More interesting is the guy at the game board. He tells Robin that he was a crusader with King Richard in Jerusalem and came home after the King made peace with Saladin. He then tries to entice Robin to play a game or two of Nine Men’s Morris by offering a friendly wager: A chunk of amethyst full of “magick” that will keep whomever dissolves it in their drink stone-cold sober. But it can be used only once before dissolving.

The old fellow, Harry, has no use for anything that will keep him sober, so Robin bets a few pennies and gets down to the game. If you dawdle, Harry suggests a friendly game sans wager just for fun. But I don’t mess around! I plunk my money down and prepare to use my outlaw’s brain, as dangerous as any longbow, to part old Harry from his magic rock.

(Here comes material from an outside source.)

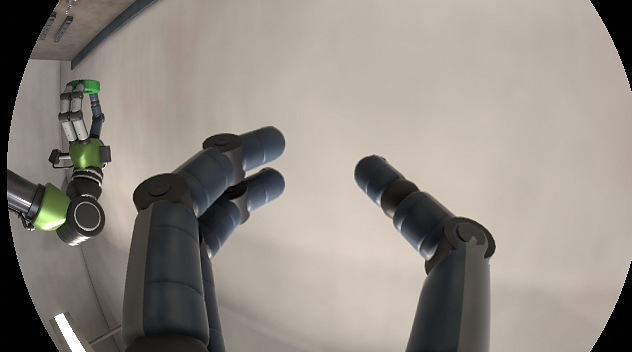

Thirty Re-loads Later . . .

Yeah, I’m not as good at Nine Men’s Morris as I thought. The rules, helpfully outlined in the manual, are pretty simple: Everywhere spot on the board where the lines meet is called a “point.” Each player has nine “men” and takes turns placing them on these points. During this phase it is imperative to keep your opponent from getting three pieces in a row, either horizontally or vertically. Three men in a row is called a “mill,” but mills cannot be created diagonally. Whomever makes a mill removes an opponent’s piece from the board.

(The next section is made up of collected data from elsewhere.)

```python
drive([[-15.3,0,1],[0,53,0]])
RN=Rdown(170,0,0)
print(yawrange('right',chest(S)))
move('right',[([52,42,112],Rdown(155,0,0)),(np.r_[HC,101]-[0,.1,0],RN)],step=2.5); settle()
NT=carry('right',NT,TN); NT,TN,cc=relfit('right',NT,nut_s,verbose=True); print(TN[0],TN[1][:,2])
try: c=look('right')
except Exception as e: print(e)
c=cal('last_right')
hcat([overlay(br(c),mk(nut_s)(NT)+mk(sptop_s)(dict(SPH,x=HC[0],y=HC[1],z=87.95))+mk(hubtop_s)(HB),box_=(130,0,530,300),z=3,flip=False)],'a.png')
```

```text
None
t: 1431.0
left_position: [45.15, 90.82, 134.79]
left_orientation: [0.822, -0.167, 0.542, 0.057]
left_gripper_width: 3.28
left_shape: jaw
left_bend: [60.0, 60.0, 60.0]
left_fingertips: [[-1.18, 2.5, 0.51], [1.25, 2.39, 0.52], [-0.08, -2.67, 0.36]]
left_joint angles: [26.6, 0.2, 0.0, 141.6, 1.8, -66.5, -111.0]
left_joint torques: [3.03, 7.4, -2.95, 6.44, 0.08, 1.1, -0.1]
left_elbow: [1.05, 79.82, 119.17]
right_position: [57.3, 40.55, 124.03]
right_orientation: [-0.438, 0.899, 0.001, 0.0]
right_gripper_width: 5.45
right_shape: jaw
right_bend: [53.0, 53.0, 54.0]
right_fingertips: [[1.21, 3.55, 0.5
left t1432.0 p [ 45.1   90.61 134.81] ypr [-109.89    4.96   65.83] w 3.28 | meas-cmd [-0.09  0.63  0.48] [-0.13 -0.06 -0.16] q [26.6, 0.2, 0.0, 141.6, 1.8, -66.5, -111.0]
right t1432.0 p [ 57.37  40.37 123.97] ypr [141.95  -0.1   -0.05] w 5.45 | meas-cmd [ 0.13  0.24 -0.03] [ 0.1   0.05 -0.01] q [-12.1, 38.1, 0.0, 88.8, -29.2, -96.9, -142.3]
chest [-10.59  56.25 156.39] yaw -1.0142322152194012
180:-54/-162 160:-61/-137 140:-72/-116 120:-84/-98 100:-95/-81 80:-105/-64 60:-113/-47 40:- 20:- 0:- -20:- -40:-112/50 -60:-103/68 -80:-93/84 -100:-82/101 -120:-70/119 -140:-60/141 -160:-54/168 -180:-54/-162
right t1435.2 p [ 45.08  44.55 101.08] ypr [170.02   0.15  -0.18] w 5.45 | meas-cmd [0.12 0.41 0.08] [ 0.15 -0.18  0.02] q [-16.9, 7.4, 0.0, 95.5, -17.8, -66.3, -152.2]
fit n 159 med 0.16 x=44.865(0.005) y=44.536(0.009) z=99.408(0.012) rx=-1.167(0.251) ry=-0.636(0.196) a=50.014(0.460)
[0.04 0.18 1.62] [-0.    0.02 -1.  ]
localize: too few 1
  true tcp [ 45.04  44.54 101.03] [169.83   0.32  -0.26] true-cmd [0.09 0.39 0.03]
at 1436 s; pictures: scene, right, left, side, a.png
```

After each player puts their pieces on the board, they take turns moving the pieces from point to point in order to make more mills and block their opponent. Once a mill is made, it can be recreated—and another opponent’s piece taken—by moving one piece out of line and then back in on the next turn. Strategy consists of preventing your opponent from both disrupting your mill and creating mills of your own.

As I learned, initial placement is very important. Even though Harry lets Robin go first, I had the best luck copying Harry’s strategy which consisted of occupying the outside corners of the board and strategic positions on the inside to allow maximum movement with minimum chance of being blocked. And it pays to be aggressive, putting your opponent on the defensive by making him block your potential mills. It’s kind of like tic-tac-toe, but with more rules.

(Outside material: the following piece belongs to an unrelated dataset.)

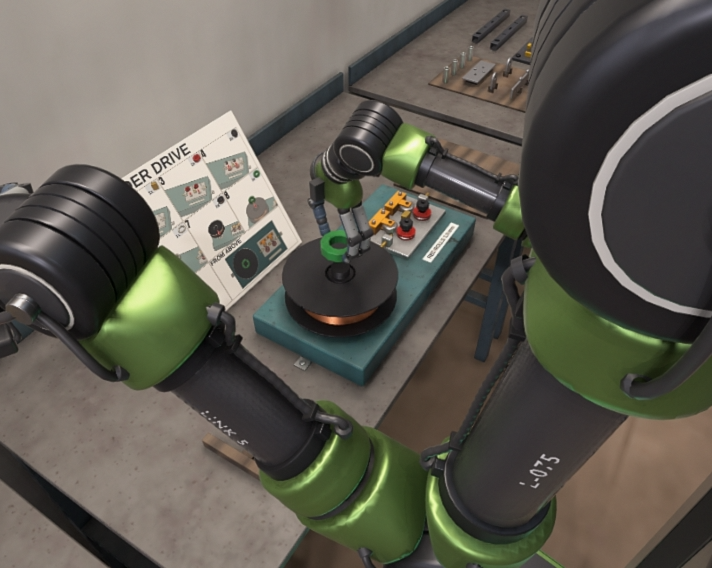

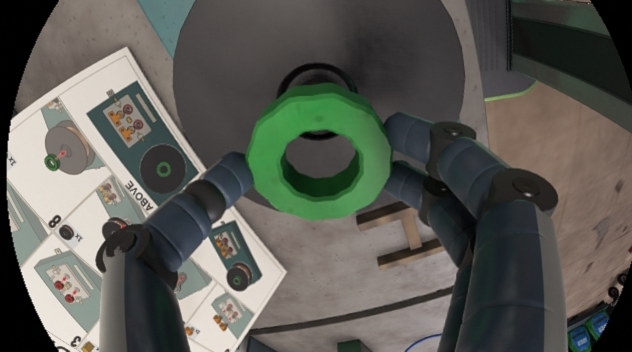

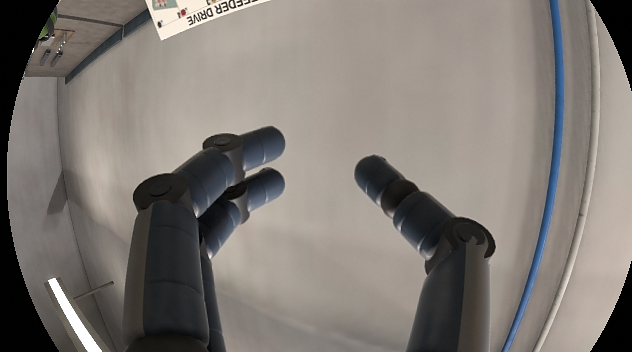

Eventually I created a mill in the inner square that I could keep recreating because I had successfully blocked Harry. And the more of his pieces I took, the more futile his attempts at thwarting my trollish strategy. Like I cared. You snooze, you lose, Harry! Soon, the amethyst was mine (50).

Checkmate! Or something.

With nothing else to do in the pub, I headed to the castle.


Robin tries to talk his way in, offering to administer to the souls of the prisoners in the dungeon, but to no avail. “They’re only outlaws,” he contemptuously tells Robin. At least he didn’t kick Robin in the nuts this time.

St. Mary’s

My next stop is St. Mary’s. I’m dressed as a monk, so I might as well go in.


The brother lets Robin enter with no problems (10). I am then presented with an overhead map of the abbey, similar to the way King Arthur navigated his castle in Conquests of Camelot.



Let’s go through this room-by-room:

  • In the lower-right is a bedroom Robin cannot enter since the door is locked.
  • In the back is the altar. There is a reliquary said to hold a piece of the True Cross, said to have been brought from Jerusalem by King Arthur himself.


There are also two doors in the back. Exiting either one (10) brings Robin to . . .

  • A hedge maze.

No! Not a maze! Anything but a maze! I start to map it, before realizing that it’s exceedingly easy. Robin’s destination is the back, where there is a door hidden rather poorly into the hedge.



Going through this door (100) brings Robin to. . .


  • The Witch’s Court




The Abbott, sadistic bastard that he is, has built a place where he and other spectators can watch fun things like suspected witches being burned alive. With a name like “Witch’s Court,” I was hoping for some kind of cross between basketball and Quidditch. Alas, this is not the case. There is nothing for Robin to do here, nor anywhere else to go, so I leave and return to St. Mary’s.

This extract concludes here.